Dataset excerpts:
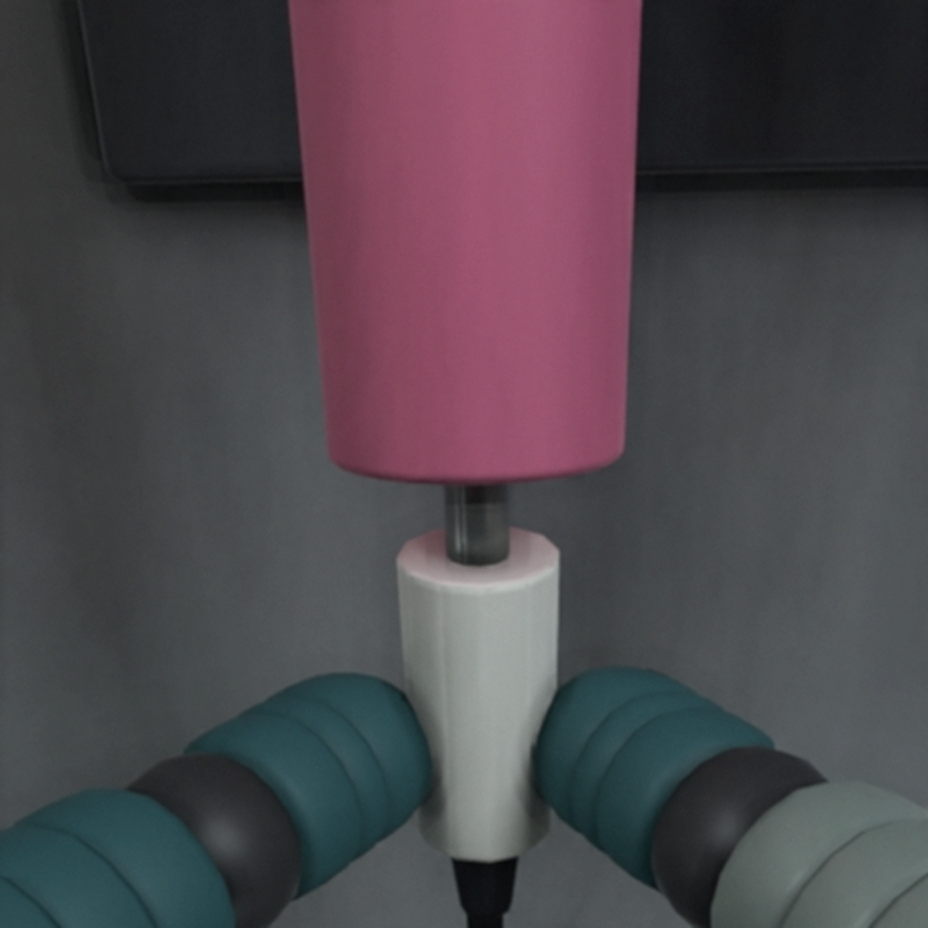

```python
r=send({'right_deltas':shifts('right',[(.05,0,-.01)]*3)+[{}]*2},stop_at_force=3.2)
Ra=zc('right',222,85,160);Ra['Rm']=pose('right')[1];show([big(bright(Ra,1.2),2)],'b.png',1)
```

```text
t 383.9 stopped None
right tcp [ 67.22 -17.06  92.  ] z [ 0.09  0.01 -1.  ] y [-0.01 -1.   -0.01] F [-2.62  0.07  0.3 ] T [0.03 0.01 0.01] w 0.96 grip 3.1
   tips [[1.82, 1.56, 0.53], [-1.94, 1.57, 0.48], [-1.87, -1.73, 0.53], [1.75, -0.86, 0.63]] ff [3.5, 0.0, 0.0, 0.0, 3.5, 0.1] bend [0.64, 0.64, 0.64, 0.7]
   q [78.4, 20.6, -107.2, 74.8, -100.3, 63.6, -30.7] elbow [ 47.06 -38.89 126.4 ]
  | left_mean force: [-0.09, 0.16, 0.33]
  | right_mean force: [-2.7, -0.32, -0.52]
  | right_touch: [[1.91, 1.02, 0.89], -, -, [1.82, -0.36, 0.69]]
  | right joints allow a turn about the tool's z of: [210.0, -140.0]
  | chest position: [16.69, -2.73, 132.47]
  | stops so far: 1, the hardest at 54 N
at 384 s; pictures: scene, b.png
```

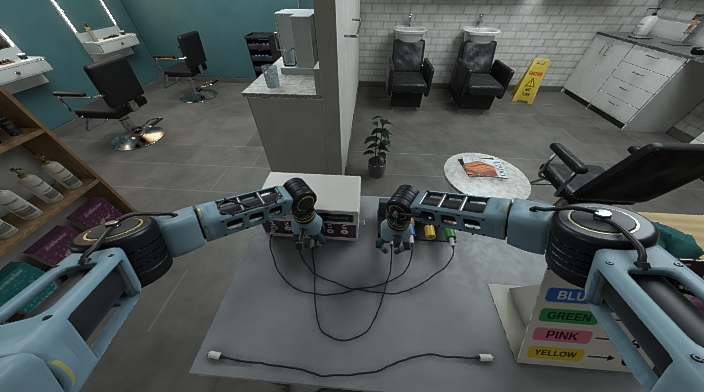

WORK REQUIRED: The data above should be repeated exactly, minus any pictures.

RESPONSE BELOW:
```python
r=send({'right_deltas':shifts('right',[(.05,0,-.01)]*3)+[{}]*2},stop_at_force=3.2)
Ra=zc('right',222,85,160);Ra['Rm']=pose('right')[1];show([big(bright(Ra,1.2),2)],'b.png',1)
```

```text
t 383.9 stopped None
right tcp [ 67.22 -17.06  92.  ] z [ 0.09  0.01 -1.  ] y [-0.01 -1.   -0.01] F [-2.62  0.07  0.3 ] T [0.03 0.01 0.01] w 0.96 grip 3.1
   tips [[1.82, 1.56, 0.53], [-1.94, 1.57, 0.48], [-1.87, -1.73, 0.53], [1.75, -0.86, 0.63]] ff [3.5, 0.0, 0.0, 0.0, 3.5, 0.1] bend [0.64, 0.64, 0.64, 0.7]
   q [78.4, 20.6, -107.2, 74.8, -100.3, 63.6, -30.7] elbow [ 47.06 -38.89 126.4 ]
  | left_mean force: [-0.09, 0.16, 0.33]
  | right_mean force: [-2.7, -0.32, -0.52]
  | right_touch: [[1.91, 1.02, 0.89], -, -, [1.82, -0.36, 0.69]]
  | right joints allow a turn about the tool's z of: [210.0, -140.0]
  | chest position: [16.69, -2.73, 132.47]
  | stops so far: 1, the hardest at 54 N
at 384 s; pictures: scene, b.png
```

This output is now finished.